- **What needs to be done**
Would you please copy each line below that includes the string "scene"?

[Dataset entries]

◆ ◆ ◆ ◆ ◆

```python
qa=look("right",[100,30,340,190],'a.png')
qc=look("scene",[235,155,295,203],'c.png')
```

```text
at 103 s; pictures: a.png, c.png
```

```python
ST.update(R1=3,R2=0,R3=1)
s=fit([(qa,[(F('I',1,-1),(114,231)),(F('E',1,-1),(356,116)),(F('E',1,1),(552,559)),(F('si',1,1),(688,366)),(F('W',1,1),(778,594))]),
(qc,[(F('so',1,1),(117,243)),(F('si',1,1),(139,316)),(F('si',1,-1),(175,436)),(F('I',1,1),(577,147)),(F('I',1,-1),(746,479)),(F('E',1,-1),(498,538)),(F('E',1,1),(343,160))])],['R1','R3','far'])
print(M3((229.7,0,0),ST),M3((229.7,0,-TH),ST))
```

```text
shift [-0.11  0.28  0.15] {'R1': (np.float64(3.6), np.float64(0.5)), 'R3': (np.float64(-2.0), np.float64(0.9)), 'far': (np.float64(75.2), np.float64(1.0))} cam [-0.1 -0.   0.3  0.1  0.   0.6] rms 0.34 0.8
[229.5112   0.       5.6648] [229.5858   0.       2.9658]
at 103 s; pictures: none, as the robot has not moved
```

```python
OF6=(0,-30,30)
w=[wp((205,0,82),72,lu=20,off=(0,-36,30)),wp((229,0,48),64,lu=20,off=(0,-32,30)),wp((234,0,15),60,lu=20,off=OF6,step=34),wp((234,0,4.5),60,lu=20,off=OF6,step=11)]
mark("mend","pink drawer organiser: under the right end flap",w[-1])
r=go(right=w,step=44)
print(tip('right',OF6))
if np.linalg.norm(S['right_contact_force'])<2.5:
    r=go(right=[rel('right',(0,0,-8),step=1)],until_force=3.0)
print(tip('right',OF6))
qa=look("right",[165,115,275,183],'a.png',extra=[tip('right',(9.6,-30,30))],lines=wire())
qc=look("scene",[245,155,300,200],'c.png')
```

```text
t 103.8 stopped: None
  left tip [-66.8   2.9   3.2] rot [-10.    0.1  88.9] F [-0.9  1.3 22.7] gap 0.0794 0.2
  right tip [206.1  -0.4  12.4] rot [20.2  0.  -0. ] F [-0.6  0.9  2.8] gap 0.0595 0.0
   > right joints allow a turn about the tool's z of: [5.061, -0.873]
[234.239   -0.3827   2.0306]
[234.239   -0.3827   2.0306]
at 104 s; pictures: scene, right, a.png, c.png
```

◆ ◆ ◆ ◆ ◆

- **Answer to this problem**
qc=look("scene",[235,155,295,203],'c.png')
qc=look("scene",[245,155,300,200],'c.png')
at 104 s; pictures: scene, right, a.png, c.png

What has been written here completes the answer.